[2] First Meeting
· • —– ٠ ✤ ٠ —– • ·
Hei, sedang apa kau di sini?
Aku menatap sekelilingku. Ini bukan kamar Nenek. Dunia apa ini? Masih kubiarkan netraku menerawang ke sembarang arah. Mencoba mencari petunjuk tentang tempat ini sembari mengingat-ingat bagaimana aku bisa sampai di sini.
Apa yang sebelumnya aku—– Ah, cermin itu. Ya, yang kuingat terakhir kali adalah aku memandangi cermin hitam itu. Tapi mungkinkah hal seperti itu bisa terjadi?
Kembali aku mengucek mataku, memastikan bahwa semua ini nyata atau hanya ilusiku belaka.
“Hei!”
Aku jatuh terduduk ketika seseorang tiba-tiba menepuk pundakku.
“Siapa kamu?” tanyaku sembari memundurkan tubuhku siaga.
“Aku yang seharusnya bertanya. Kenapa kamu bisa di sini?”
Aura intimidasi dari sosok lelaki bermata tajam dengan suara berat di depanku ini menguar. Diri ini reflek bergerak mundur untuk penjagaan.
“Jawab dulu pertanyaanku, baru kau boleh pergi,” ujar lelaki itu yang malah mendekatkan wajahnya tepat di depan wajahku.
Aku menelan ludah, mengais-ngais keberanian yang tiba-tiba lenyap ketika berhadapan dengan lelaki ini.
“A-aku tak tahu.”
“Hah? Jangan bohong. Tak mungkin kau tak tahu cara kemari. Bukan sembarang orang yang bisa masuk dunia kami.”
Dunia kami? Apakah ini bagian dunia lain dari semesta?
“Tapi memang begitu adanya. Aku hanya bermain-main dengan cermin. Dan tiba-tiba saja berakhir di sini.”
Lelaki itu diam tanpa ekspresi. Apakah mungkin penjelasanku sudah bisa diterima? Aku memberanikan diri mencuri pandang ke arah lelaki itu. Dan kembali mataku bersitatap dengan mata dinginnya.
” Ikut aku. Kalau kamu masih ingin selamat di dunia ini.”

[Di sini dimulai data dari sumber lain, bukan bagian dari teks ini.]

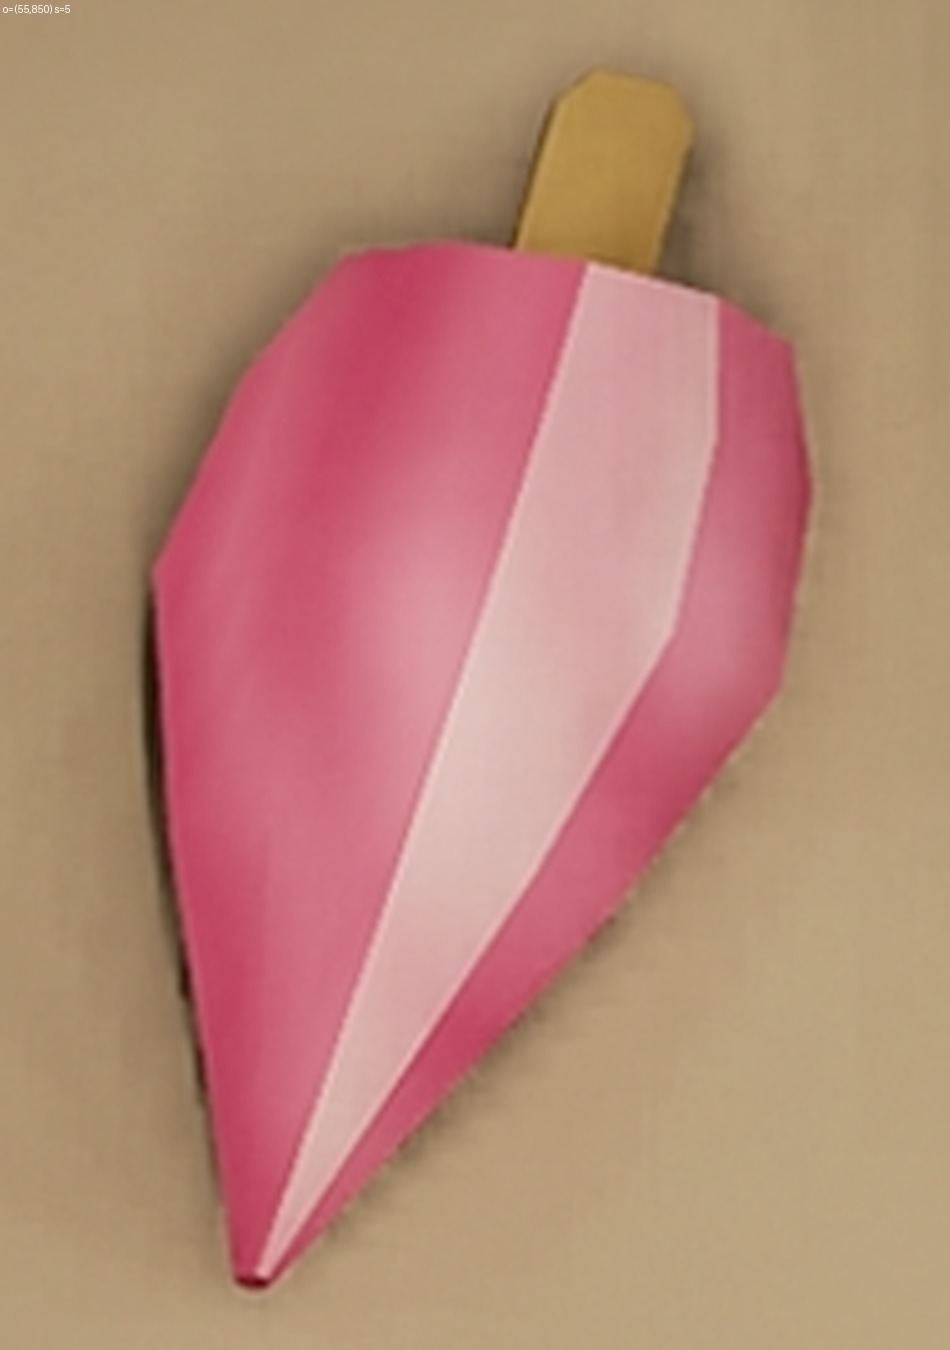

Tanganku ditarik paksa olehnya. Mau tak mau aku harus mengekor lelaki itu. Beberapa kali kakiku tersandung karena mengikuti langkah cepatnya. Tentu saja dia tak tahu dan bahkan tak menoleh padaku. Lelaki itu hanya terus melanjutkan langkah cepatnya. Seolah ia mempunyai urusan yang benar-benar genting untuk diselesaikan.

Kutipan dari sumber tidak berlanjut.